Non-fiction book by Sunada K. Datta-Ray

Looking East to Look West: Lee Kuan Yew's Mission India won India's most prestigious literary non-fiction prize, the Vodafone Crossword Book Award for 2009. Written by Sunanda K. Datta-Ray, the book is a "profound" and "intricate" analytic-history of India's first major foreign policy innovation since Non-alignment: the Look East policy. The policy began, according to Datta-Ray, during P.V. Narasimha Rao's tenure as Prime Minister of India. Rao devised the policy as only the first stage of a strategy to foster economic and security cooperation with the United States. However Looking East became an end in itself, and Singapore a valid destination, largely because of Minister Mentor Lee Kuan Yew. Today, Singapore is the route for the bulk of foreign direct investment into India and the channel for Indian companies to export to the international market. Datta-Ray details how this came about on the basis of eight one-on-one conversations with Lee, a series of interviews with supporting actors and a host of, till now, unseen documents, spanning peoples and historical records over nearly 75 years.

==Editions==
Published for the Indian market by Penguin, there have been three reprints of the international edition which is published by the Institute of South East Asian Studies (ISEAS) in Singapore. Datta-Ray is alleged to have said at the Vodafone Crossword award ceremony that the international edition is better produced than the Indian edition (see below).

==Reception==
Before the award, the book was well received in both India and Singapore.

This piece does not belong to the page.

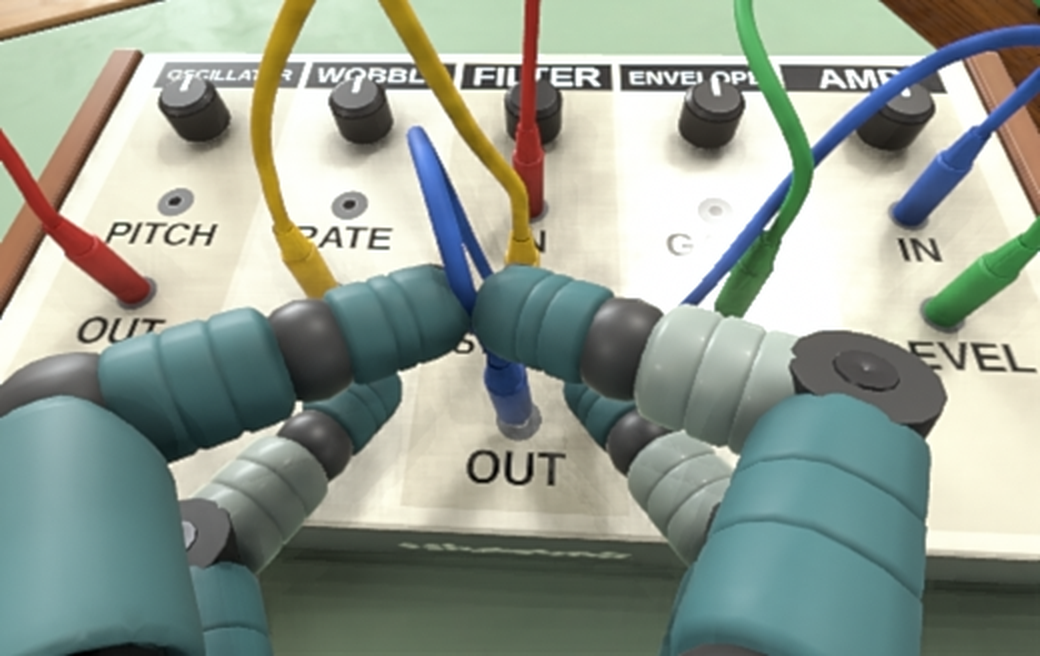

Recognizing that the title was understated because the book contained a novel argument which drew upon complex source material, the Indian Express said: "For once, a book delivers more than what the cover promises." Amitabh Mattoo, a leading Indian scholar, writes the book is, "a masterly chronicle". Singapore's The Straits Times carried fulsome reviews of the book.

Former Indian National Security Adviser M.K. Narayanan commended Datta-Ray for his enterprising research skills, especially seeking out and interviewing key players. The book enjoys forewords by both the Indian and Singaporean Foreign Ministers at the time of publication. Indian Foreign Minister Pranab Mukherjee writes: "India's Look East Policy ... has given us renewed confidence in India's Asian destiny. ... To bring together the multiple strands of this complex relationship, there is no better person than Sunanda K Datta-Ray."

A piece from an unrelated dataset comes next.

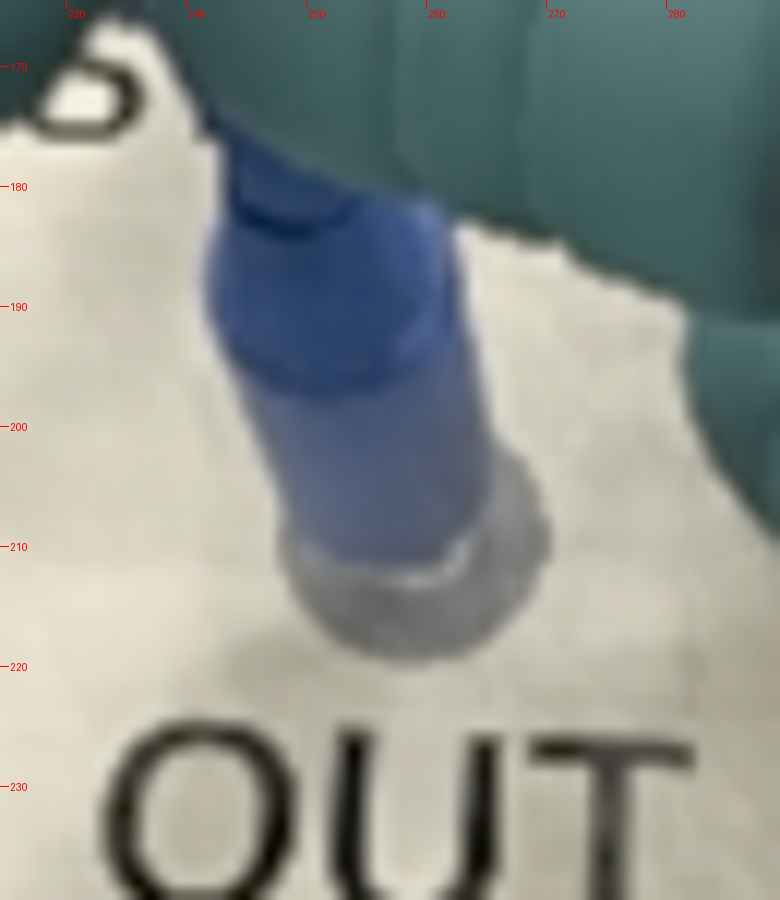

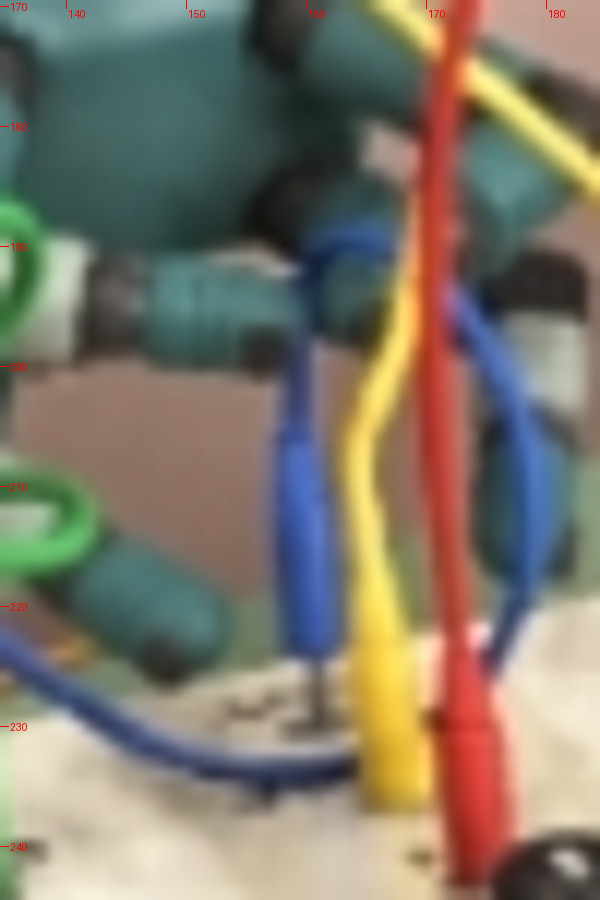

In Singapore, President S.R. Nathan launched the book.

The book also appears to have been well received by other academic organizations. Datta-Ray was invited to speak about his book at St. Anthony's college in Oxford University and at Peterhouse college in Cambridge University.

Datta-Ray also spoke on the subject at Chatham House in London.

==Controversy==
At the Vodafone Crossword award ceremony, Datta-Ray is alleged to have recounted the trials and tribulations of publishing the book. "He jovially jibed at his Indian publishers for having made so many mistakes," which were rectified by the Singaporean publishers of the international edition, ISEAS. Another journalist reported, "Datta-Ray took the opportunity to flay his publisher publicly: for lack of enthusiasm and competence."

Some Indian newspapers also commented on the fact that Looking East to Look West beat a book by Gurcharan Das which was also short-listed for the Vodafone Crossword non-fiction award.